Jo, macho —gruñó, para sus adentros—. Si en esta clase de cosas deben pensar los adultos, prefiero no crecer.

Su resolución se mantenía firme, pero era una resolución amarga.

Muy amarga.

XV. EL POZO DE HUMO

1

Richie Tozier se sube las gafas al puente de la nariz (el gesto ya le resulta perfectamente familiar, aunque lleva veinte años usando lentillas) y piensa, algo sorprendido, que la atmósfera de la habitación ha cambiado mientras Mike recordaba el incidente con el pájaro, en la fundición, el álbum de su padre y la foto que se había movido.

Richie había sentido que allí crecía una energía loca, exaltante. Había tomado cocaína nueve o diez veces, en los dos últimos años (casi siempre en las fiestas, porque uno no quiere tener cocaína en su casa cuando se es un gran disc-jockey) y la sensación se parecía un poco a eso, aunque no exactamente. Ésta era más pura, más honda. Creía reconocer la sensación de su niñez, cuando la sentía a diario y acababa por considerarla algo natural. Suponía que, si de niño había pensado alguna vez en esa profunda fuente de energía (aunque no recordaba haberlo hecho), debía haberla considerado, simplemente, un hecho de la vida, algo que siempre estaría allí, como el color de sus ojos o sus horribles dedos de los pies, en forma de martillo.

Pero no había resultado así. La energía que uno derrocha siendo niño, la energía que uno cree inagotable, se escapa entre los dieciocho y los veintidós años reemplazada por algo mucho menos brillante, tan falso como la exaltación de la cocaína: decisión, metas, cualquiera de los términos que propone la Cámara de Comercio. No era nada notable porque no aparecía de un momento al otro, con un estallido. Y eso es lo que daba miedo, pensó Richie. El hecho de que uno no deja súbitamente de ser niño, con un fuerte ruido de explosión, como si estallasen esos globos de payaso. El chico que llevábamos dentro se escurre poco a poco, tal como el aire de un neumático pinchado. Y un día, al mirarnos al espejo, nos encontramos con la imagen de un adulto. Uno podía seguir llevando vaqueros y asistiendo a los conciertos de rock; uno podía teñirse el pelo, pero la cara del espejo seguía siendo cara de adulto. Tal vez todo ocurría mientras dormíamos, como la visita de los ratones que se llevaban los dientes de leche.
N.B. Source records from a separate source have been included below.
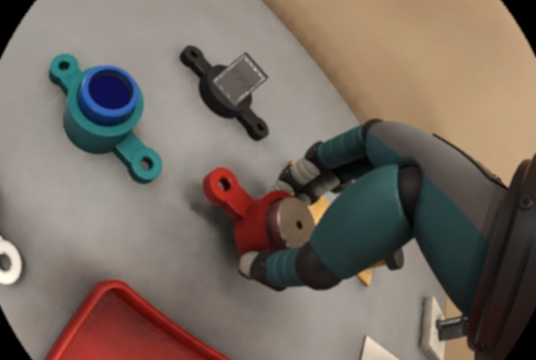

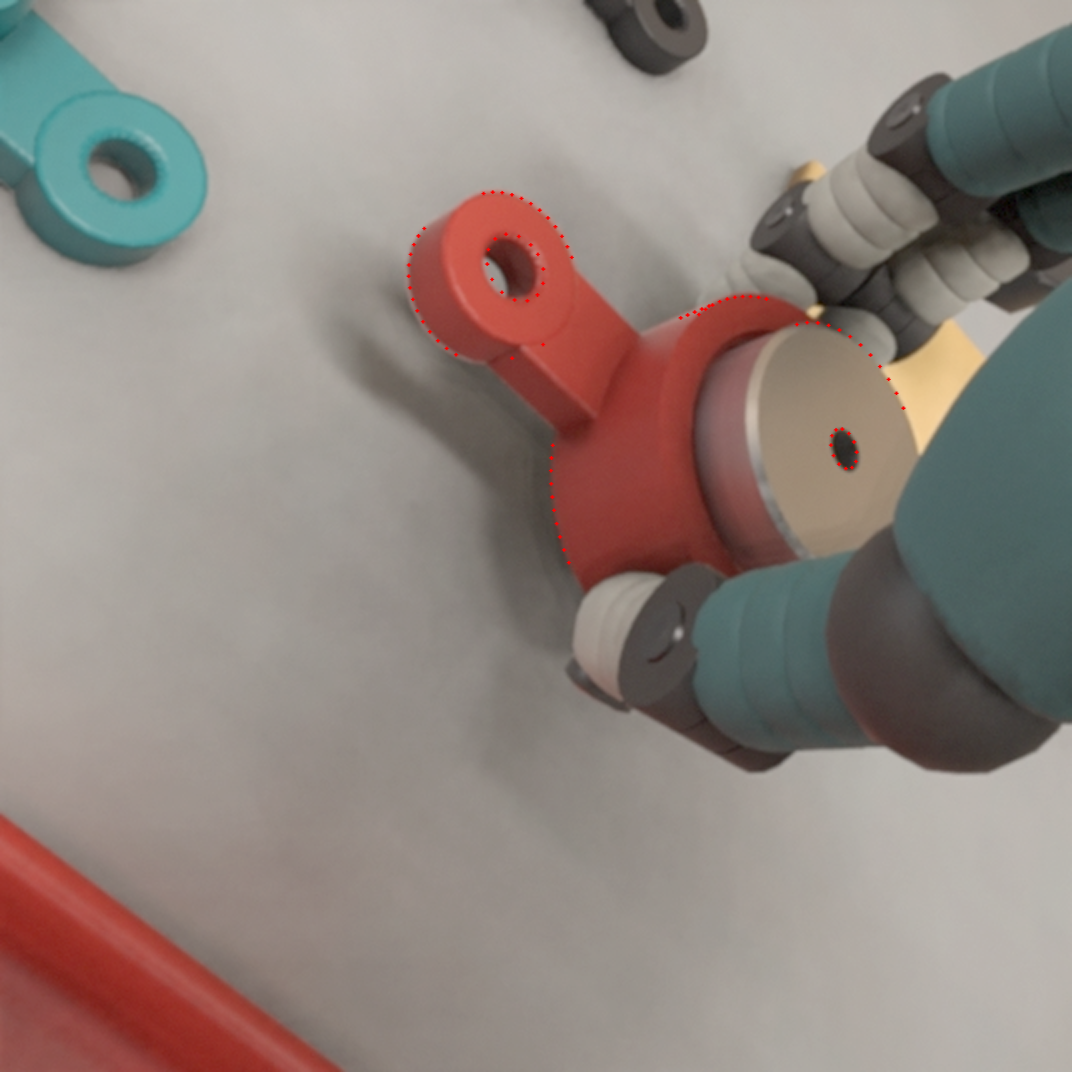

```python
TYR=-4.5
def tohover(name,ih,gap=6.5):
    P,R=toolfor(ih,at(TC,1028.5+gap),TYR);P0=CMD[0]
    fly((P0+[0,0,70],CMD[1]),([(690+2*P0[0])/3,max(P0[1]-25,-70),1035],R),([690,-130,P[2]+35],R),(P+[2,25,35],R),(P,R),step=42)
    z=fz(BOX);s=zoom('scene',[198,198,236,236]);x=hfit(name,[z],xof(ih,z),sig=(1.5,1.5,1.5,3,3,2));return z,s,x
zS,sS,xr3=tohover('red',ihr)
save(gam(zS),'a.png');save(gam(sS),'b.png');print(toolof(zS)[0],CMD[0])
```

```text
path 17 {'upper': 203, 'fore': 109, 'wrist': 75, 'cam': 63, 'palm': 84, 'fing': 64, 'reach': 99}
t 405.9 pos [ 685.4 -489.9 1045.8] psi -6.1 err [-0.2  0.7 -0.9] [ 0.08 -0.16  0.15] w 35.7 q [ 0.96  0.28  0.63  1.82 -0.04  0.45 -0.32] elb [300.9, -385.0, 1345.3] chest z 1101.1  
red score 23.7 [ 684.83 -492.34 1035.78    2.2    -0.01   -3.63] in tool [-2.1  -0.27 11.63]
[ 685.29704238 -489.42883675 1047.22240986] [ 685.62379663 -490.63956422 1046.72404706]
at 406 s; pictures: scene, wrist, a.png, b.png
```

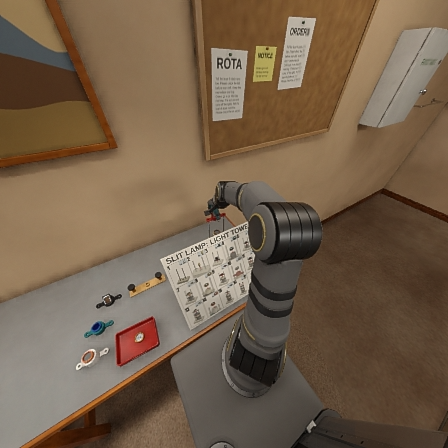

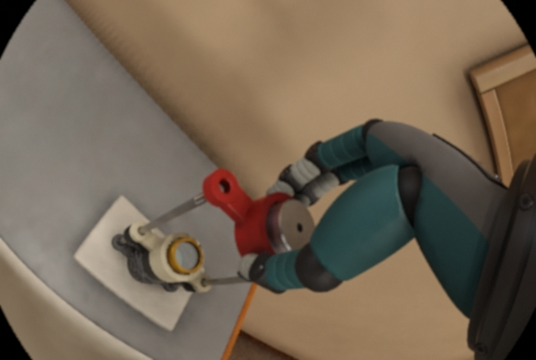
No —piensa—, los dientes no… los años.

Ríe en voz alta ante la estúpida extravagancia de esa imagen y, cuando Beverly lo interroga con la vista, descarta la cuestión con un gesto de la mano.
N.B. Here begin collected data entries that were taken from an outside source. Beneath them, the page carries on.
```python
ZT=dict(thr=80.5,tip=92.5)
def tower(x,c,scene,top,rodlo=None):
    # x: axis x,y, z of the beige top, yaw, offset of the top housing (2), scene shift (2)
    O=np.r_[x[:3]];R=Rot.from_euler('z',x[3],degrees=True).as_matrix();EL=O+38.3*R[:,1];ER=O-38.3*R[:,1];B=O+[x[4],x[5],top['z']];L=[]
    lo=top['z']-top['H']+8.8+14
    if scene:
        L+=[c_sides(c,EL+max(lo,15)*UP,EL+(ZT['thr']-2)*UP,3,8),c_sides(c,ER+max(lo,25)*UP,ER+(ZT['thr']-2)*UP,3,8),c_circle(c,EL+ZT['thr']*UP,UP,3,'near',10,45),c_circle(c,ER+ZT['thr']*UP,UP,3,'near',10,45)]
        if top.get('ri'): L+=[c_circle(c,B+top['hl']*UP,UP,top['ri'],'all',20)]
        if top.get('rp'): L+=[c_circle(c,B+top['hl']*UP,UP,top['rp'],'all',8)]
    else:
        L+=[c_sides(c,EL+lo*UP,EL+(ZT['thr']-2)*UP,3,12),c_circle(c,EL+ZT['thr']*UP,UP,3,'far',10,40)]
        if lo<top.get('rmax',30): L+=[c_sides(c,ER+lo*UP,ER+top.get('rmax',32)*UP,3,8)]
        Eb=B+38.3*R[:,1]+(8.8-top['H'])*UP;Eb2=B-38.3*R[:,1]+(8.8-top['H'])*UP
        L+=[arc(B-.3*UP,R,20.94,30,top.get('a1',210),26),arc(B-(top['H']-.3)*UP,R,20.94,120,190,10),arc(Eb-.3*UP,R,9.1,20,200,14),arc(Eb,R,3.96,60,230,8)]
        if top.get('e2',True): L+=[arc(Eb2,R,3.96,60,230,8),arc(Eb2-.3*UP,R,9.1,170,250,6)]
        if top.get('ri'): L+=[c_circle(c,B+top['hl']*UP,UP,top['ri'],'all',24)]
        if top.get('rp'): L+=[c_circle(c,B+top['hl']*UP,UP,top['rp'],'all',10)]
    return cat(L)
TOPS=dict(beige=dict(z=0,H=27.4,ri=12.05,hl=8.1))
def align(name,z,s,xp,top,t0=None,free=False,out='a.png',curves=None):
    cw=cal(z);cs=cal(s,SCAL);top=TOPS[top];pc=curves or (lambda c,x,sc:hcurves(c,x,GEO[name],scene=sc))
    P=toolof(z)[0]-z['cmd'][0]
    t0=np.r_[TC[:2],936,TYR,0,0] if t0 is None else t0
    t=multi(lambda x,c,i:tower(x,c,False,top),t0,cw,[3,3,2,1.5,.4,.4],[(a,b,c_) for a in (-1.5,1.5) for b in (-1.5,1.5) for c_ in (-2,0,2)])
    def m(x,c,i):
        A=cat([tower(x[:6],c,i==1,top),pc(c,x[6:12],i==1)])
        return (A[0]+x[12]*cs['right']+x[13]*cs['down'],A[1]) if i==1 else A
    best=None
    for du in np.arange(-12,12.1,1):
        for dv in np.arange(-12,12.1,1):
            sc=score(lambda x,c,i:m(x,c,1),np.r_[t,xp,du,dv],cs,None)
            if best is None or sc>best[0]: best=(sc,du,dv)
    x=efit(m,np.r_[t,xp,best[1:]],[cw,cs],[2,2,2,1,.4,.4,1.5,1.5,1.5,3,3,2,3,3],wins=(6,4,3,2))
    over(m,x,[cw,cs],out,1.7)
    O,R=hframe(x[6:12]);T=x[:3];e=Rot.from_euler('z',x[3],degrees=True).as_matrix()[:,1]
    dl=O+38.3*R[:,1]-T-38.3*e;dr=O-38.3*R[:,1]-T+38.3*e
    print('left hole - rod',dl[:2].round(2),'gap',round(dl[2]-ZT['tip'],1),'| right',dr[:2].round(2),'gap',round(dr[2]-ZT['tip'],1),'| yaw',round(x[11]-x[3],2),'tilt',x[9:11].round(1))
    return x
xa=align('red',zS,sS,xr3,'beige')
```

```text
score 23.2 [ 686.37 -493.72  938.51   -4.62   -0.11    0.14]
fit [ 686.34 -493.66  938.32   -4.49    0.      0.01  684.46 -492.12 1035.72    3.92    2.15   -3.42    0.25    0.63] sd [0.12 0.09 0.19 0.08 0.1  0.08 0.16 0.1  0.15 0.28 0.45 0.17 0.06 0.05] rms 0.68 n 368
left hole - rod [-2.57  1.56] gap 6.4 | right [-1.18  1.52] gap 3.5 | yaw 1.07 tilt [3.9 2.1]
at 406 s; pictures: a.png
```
—Nada, nena —dice—. Sólo estaba pensando.

Pero esa energía ha vuelto. No, no ha vuelto del todo, al menos, todavía no, pero está volviendo. Y no sólo a él; siente cómo va llenando la habitación. Mike luce bien por primera vez desde que todos se reunieron para ese horrible almuerzo. Cuando Richie entró en el vestíbulo y vio a Mike allí, sentado con Ben y Eddie, pensó, espantado. Ese hombre se está volviendo loco, tal vez se prepara para suicidarse. Pero ahora esa expresión ha desaparecido. No porque esté sublimada: ha desaparecido, en verdad. Richie, allí sentado, vio cómo se borraban los restos, mientras revivía la experiencia del pájaro y el álbum. Está energetizado. Y lo mismo ocurre con los otros. Se nota en la cara, en la voz, en el gesto de cada uno.